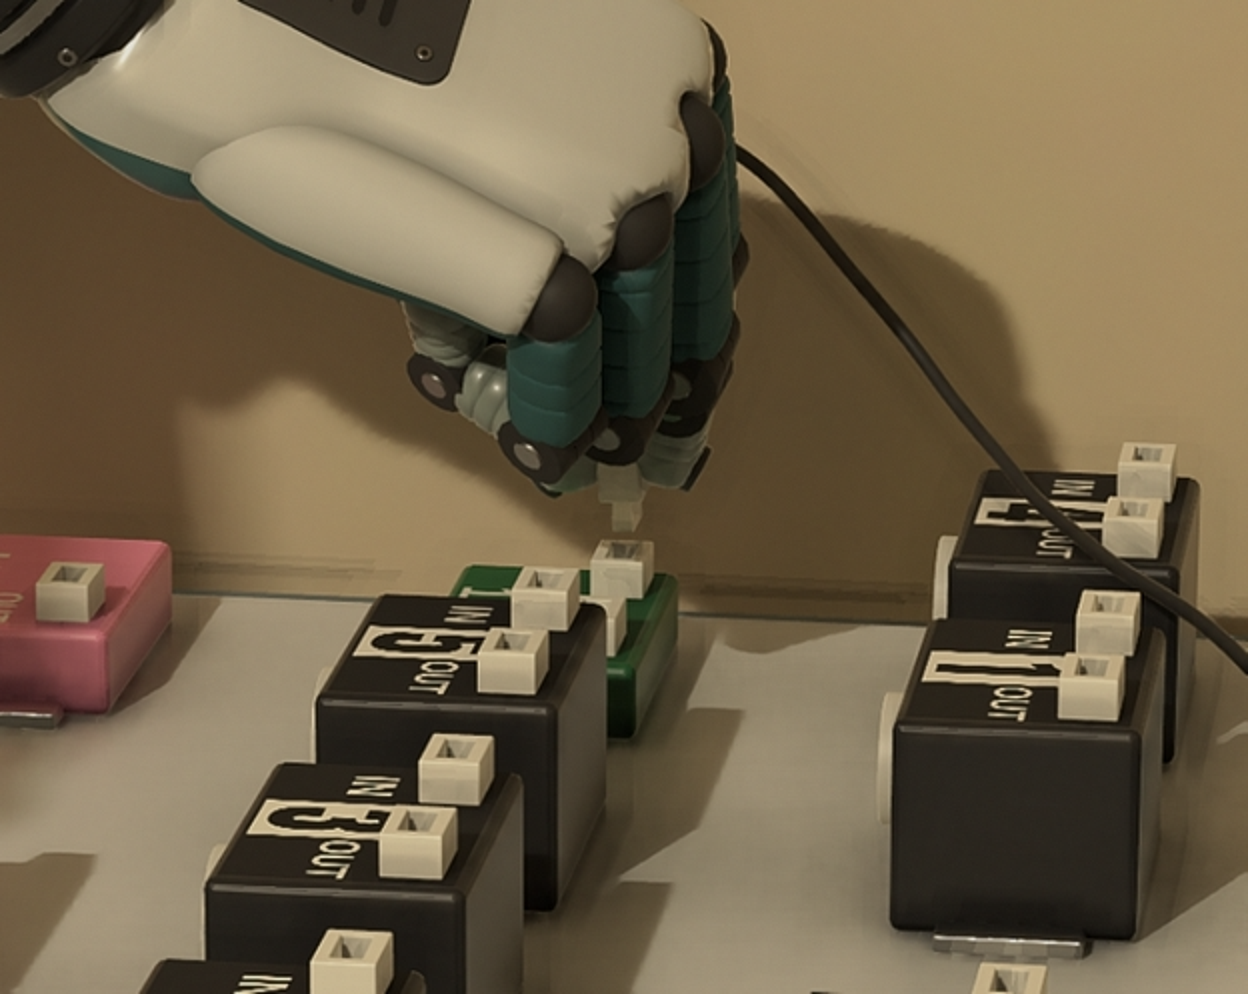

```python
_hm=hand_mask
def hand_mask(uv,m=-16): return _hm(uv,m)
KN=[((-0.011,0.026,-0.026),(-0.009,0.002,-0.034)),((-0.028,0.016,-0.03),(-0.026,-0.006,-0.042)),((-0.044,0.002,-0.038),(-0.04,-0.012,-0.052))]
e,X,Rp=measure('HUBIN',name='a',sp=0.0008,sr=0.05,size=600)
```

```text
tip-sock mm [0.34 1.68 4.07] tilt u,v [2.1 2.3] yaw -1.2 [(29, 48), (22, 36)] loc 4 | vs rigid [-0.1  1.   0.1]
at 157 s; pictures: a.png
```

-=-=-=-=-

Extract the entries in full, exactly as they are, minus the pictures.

```python
_hm=hand_mask
def hand_mask(uv,m=-16): return _hm(uv,m)
KN=[((-0.011,0.026,-0.026),(-0.009,0.002,-0.034)),((-0.028,0.016,-0.03),(-0.026,-0.006,-0.042)),((-0.044,0.002,-0.038),(-0.04,-0.012,-0.052))]
e,X,Rp=measure('HUBIN',name='a',sp=0.0008,sr=0.05,size=600)
```

```text
tip-sock mm [0.34 1.68 4.07] tilt u,v [2.1 2.3] yaw -1.2 [(29, 48), (22, 36)] loc 4 | vs rigid [-0.1  1.   0.1]
at 157 s; pictures: a.png
```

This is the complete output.